Politiche 2018
Di Stefano ad Aosta senza scontri: “Non fatevi spaventare dalla strategia della tensione”
Aosta - Ad accogliere il candidato premier di Casapound all’Hostellerie du Cheval Blanc c’erano le forze dell’ordine, dispiegate in massa per evitare qualsiasi tipo di disordine vista la notte di guerriglia urbana andata in scena ieri sera a Torino.

Silvio Berlusconi? Matteo Salvini? Giorgia Meloni? Chi si aspettava l’arrivo in Valle di uno dei pezzi grossi della destra italiana oggi si è dovuto “accontentare” dell’esponente meno moderato dell’area. Ad Aosta, infatti, è sbarcato Simone Di Stefano, candidato premier per Casapound, partito che ha preso le distanze dalla coalizione formata da Forza Italia, Lega, Fratelli d’Italia e Noi con l’Italia per correre da solo alle elezioni politiche del prossimo 4 marzo.

Ad accogliere Di Stefano all’Hostellerie du Cheval Blanc, luogo scelto dal movimento per il comizio, c’erano le forze dell’ordine, dispiegate in massa per evitare qualsiasi tipo di disordine vista anche la notte di guerriglia urbana, con sassaiola scatenata da alcuni gruppi antifascisti, andata in scena ieri sera a Torino dopo un comizio di Casapound. Oltre agli uomini in divisa c’erano ovviamente anche i due candidati locali, Lorenzo Aiello (Camera) e Sonny Perino (Senato) e una cinquantina di persone, salite ulteriormente di numero durante l’incontro, accorse ad ascoltarlo.

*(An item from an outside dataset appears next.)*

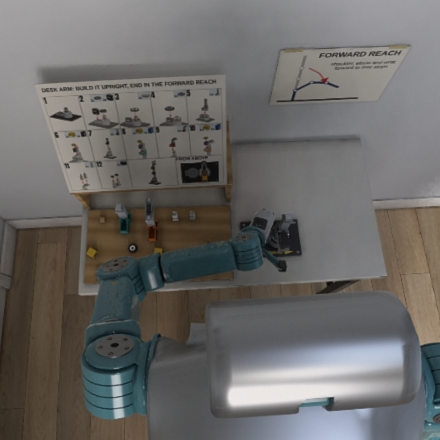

“Da romano mi sento molto legato a questa città di cui riconosco i simboli e la storia”, ha dichiarato in apertura Di Stefano, prima di iniziare un monologo lungo 45 minuti in cui, oltre a snocciolare il programma punto per punto (già illustrato dai due candidati sul territorio in svariate occasioni) si è soffermato a lungo sull’attualità della campagna elettorale e sui possibili scenari post voto. “La sinistra non parla più agli italiani, non si cura più dei loro problemi, delle loro difficoltà, dal lavoro ai figli”, ha continuato, spiegando che “da entrambi le parti si sta mettendo in atto una strategia della tensione, puntando il dito sugli estremismi, per mettere paura all’elettorato: spaventiamo tutti, così forse nel segreto dell'urna, la gente, spaventata da una guerra civile che non esiste, magari voterà di nuovo Partito Democratico o Forza Italia”.

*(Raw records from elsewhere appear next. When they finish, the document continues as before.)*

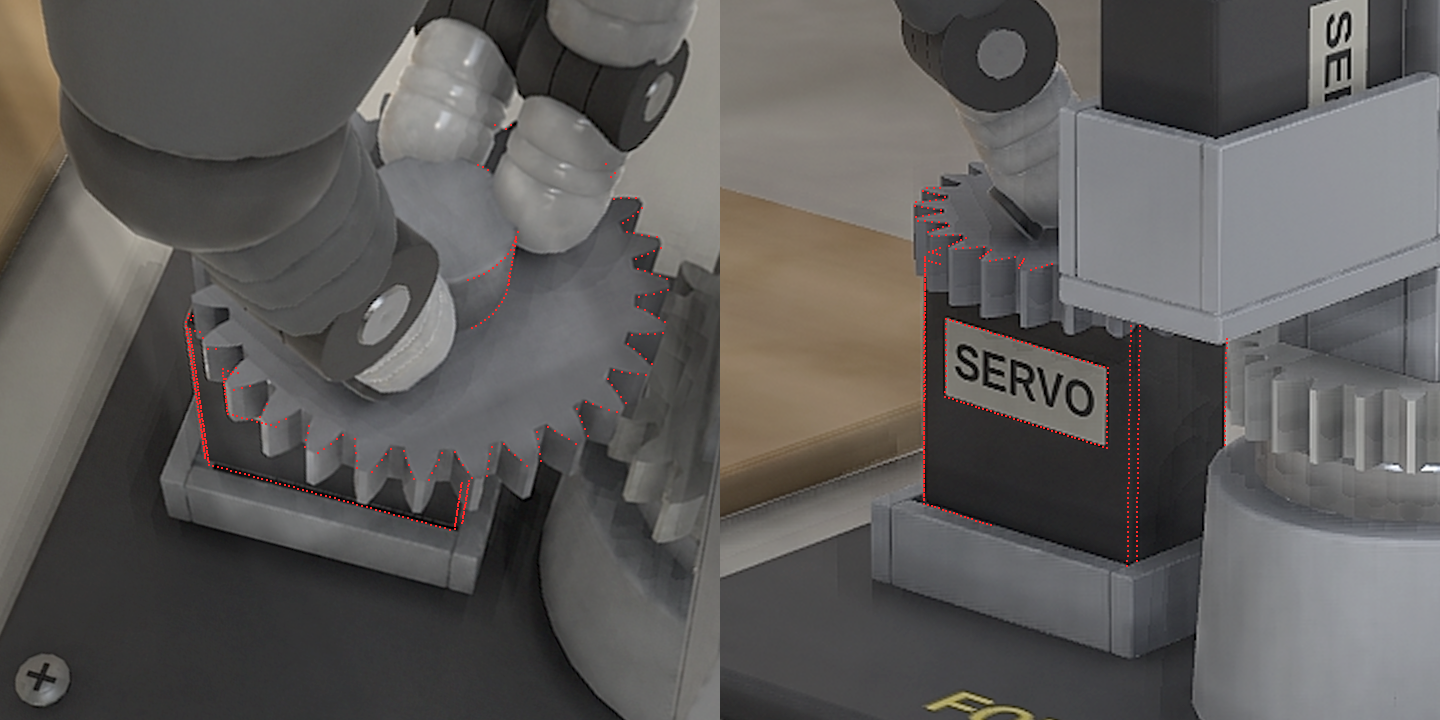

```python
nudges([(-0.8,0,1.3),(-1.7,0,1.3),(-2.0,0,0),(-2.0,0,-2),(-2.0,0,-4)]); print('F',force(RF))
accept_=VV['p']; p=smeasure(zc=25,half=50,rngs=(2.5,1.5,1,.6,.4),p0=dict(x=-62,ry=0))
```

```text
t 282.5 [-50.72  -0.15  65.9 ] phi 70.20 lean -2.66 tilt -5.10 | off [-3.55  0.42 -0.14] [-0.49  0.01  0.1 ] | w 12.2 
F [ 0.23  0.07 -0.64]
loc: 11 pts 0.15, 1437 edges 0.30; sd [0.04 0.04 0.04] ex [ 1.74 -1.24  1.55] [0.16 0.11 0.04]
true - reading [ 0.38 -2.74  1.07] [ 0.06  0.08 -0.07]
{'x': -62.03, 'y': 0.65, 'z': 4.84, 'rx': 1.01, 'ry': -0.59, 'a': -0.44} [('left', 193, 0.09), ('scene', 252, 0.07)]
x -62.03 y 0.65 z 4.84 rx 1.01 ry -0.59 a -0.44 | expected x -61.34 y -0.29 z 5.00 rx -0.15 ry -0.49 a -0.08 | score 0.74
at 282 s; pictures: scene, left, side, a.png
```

E ha specificato: “Scordatevi destra e sinistra, Berlusconi parla come Renzi: ha già detto che servirà un governo delle grandi intese e che se non si potrà governare si andrà nuovamente a votare. E’ una truffa, sono già d’accordo per un governo tecnico, come è avvenuto per la passata legislatura, e una parte della Lega li seguirà”.

Di Stefano, quindi, non ha risparmiato neanche il leader del Carroccio: “Dice che se prenderà anche solo un voto in più di Berlusconi farà il premier ma sa benissimo che non è affatto così, la Lega si spaccherà”.  E l’obiettivo di Casapound, qual è? “Vogliamo rimettere questo paese nelle mani del popolo italiano”. Concretamente, a fine incontro, Di Stefano spiega che Casapound punta a superare la soglia di sbarramento del 3%: “Per noi vorrebbe dire vedere eletti 12 parlamentari e iniziare la nostra piccola rivoluzione”. In quest’ottica, però, con tutta probabilità la Valle d’Aosta e il suo collegio elettorale uninominale non potranno dargli una mano. “Qui l’obiettivo è farci conoscere, soprattutto tra i giovani, e crescere”, ha concluso prima di posare per alcune fotografie di rito insieme ai suoi sostenitori.